И тут лицо Ксанты просияло — она наконец узнала своего собеседника. «Запорошенная снегом» прядь волос осталась такой и в теплой комнате. На самом деле она просто была седой. А такую пежину, увидев раз, трудно забыть. Только теперь прядь была не одинока: виски и усы тоже тронула седина — самые кончики волос, как у породистого пса.

— Керви, парень, вот здорово! — воскликнула старая жрица. — Ну до чего же ты возмужал! Расскажи, как ты, что поделываешь?

Однако поговорить им в тот р, дз толком не удалось. Керви был слишком смущен и ошарашен происшедшим, чтобы пускаться в долгие разговоры, а Ксанту от тепла, вина и усталости отчаянно клонило ко сну. Да и за стеной каюты зашумели — на корабль возвращалась всласть погулявшая в городе команда. Так что жрица просто растолковала Керви, как найти ее Храм, а потом с наслаждением отпустила наконец поводья своего рассудка, полагаясь целиком и полностью на чужую добрую волю. И позже, когда Керви нес ее по просыпающимся улочкам города (после вчерашнего праздника люди не спешили вылезать из домов), Ксанта тихонько улыбалась сквозь сон, предвкушая изумление Инголь-ды и Дреки.

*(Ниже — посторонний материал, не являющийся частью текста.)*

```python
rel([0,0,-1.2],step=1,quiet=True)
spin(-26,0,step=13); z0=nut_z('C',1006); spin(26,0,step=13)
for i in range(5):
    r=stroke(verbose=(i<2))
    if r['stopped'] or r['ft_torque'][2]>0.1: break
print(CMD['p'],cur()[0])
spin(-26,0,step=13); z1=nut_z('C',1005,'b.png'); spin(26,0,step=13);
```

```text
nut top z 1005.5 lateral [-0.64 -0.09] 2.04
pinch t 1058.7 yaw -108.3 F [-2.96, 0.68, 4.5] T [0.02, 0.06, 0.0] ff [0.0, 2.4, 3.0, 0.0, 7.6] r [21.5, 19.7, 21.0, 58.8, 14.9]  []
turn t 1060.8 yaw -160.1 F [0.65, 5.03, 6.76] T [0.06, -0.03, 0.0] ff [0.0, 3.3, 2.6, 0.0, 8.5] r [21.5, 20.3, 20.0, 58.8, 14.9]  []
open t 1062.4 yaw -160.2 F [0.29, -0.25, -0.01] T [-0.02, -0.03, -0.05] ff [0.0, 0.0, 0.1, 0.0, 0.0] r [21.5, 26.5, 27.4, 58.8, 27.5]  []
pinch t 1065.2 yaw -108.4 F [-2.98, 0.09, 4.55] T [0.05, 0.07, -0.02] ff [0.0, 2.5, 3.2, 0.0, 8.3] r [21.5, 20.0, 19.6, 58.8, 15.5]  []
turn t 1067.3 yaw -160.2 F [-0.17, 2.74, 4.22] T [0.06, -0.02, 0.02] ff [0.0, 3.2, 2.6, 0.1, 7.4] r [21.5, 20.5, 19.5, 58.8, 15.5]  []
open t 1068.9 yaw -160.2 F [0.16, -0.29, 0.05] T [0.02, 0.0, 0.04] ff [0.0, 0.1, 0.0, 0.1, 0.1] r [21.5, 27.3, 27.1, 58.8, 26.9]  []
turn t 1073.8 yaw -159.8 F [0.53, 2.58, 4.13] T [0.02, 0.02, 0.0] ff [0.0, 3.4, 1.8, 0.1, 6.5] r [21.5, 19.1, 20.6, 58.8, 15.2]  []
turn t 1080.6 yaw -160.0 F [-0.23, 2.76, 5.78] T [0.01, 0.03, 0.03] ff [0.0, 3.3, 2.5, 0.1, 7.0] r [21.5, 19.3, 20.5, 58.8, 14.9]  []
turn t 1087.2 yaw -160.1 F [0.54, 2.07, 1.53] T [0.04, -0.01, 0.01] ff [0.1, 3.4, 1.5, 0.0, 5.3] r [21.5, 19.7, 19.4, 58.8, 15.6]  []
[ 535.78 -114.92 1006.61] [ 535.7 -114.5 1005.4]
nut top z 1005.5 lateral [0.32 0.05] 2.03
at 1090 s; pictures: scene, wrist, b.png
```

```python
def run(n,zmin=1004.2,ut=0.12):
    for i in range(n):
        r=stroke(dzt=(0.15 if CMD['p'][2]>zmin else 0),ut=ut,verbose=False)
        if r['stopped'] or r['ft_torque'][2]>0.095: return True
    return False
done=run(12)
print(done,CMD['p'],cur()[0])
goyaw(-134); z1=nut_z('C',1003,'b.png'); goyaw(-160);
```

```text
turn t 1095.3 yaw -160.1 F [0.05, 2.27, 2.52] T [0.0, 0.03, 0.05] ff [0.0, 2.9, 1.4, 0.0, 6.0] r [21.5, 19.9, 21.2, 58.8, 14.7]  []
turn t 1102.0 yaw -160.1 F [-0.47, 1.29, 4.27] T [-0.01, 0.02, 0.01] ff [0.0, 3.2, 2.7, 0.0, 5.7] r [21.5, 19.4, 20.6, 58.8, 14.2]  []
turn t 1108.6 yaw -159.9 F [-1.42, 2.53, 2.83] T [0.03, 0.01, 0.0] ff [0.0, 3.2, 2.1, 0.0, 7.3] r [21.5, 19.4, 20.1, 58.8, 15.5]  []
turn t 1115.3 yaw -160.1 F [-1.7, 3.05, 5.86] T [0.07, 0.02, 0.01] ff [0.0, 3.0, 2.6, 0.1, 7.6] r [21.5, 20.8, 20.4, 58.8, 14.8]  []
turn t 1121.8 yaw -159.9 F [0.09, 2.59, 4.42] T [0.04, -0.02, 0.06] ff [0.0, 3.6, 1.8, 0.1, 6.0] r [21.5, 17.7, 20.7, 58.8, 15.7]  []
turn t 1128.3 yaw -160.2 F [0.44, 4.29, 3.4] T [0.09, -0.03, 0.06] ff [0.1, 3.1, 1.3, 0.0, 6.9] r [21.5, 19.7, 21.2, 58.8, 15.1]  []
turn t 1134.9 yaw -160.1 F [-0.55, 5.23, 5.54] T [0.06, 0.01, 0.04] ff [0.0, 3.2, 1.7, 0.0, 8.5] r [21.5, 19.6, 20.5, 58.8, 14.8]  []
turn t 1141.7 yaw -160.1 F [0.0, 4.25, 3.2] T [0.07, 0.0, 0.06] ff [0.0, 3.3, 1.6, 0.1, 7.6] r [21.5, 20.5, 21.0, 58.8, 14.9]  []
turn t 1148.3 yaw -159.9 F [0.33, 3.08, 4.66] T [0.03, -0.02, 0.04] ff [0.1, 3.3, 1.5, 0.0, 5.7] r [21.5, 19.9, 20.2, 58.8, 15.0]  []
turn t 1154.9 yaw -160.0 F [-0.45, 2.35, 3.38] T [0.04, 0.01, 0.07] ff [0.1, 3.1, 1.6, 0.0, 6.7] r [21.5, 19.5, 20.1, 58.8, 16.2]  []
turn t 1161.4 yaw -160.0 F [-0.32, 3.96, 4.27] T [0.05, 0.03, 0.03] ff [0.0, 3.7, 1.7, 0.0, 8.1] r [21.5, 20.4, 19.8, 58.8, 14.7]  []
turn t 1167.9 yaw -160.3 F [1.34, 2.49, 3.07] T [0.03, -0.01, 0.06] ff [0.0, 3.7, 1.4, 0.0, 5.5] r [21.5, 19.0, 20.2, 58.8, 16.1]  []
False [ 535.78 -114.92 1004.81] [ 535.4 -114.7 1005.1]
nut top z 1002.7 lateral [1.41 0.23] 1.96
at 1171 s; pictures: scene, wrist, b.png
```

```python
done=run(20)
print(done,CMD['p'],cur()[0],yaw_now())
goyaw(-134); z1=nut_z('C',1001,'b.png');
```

Но самое удивительное было то, что и Керви, несмотря на все одолевавшие его заботы, тоже улыбался. Почему-то его не покидало странное ощущение, что теперь наконец все в порядке, дело в надежных руках, и дальше все тоже пойдет как надо. Хотя, строго говоря, никаких серьезных причин для такой уверенности не было.

6

Косой луч вечернего солнца нырнул в маленькое окошко под крышей и осветил облачко дыма, поднимающееся от жаровни.

Ксанта, высвободила руки из-под одеяла, подняла их навстречу лучу, поиграла пальцами, и начала осторожно вращать запястьями, разрабатывая задеревеневшие суставы. Неплохо. Лучше, чем она смела надеяться. Ксанта коротко усмехнулась и тут же зашлась кашлем. Пришлось перекатываться на бок, тянуться за чашкой с отваром, вползать повыше на подушки, восстанавливать дыхание. Наконец она вновь перевернулась на спину и принялась мысленно себе выговаривать от лица своей богини. Смела она надеяться! Тоже мне! Нечего ерунду городить! Последней дуре было бы ясно, что с танцами покончено, а она все руками машет по старой памяти. Тоже мне бабочка! Под повязкой, смоченной в смеси из яичных белков, масла и вина, нога немилосердно чесалась, но это как раз было ничего. Хуже то, что она еще и болела, не сильно, но довольно занудно, отзываясь на любое резкое движение, даже на приступ кашля. Старые кости не торопились срастаться. Вполне вероятно, что она теперь так и будет болеть до конца жизни — Ксанта видывала такое. Неприятно о таком думать, но приходится потихоньку привыкать к этой мысли.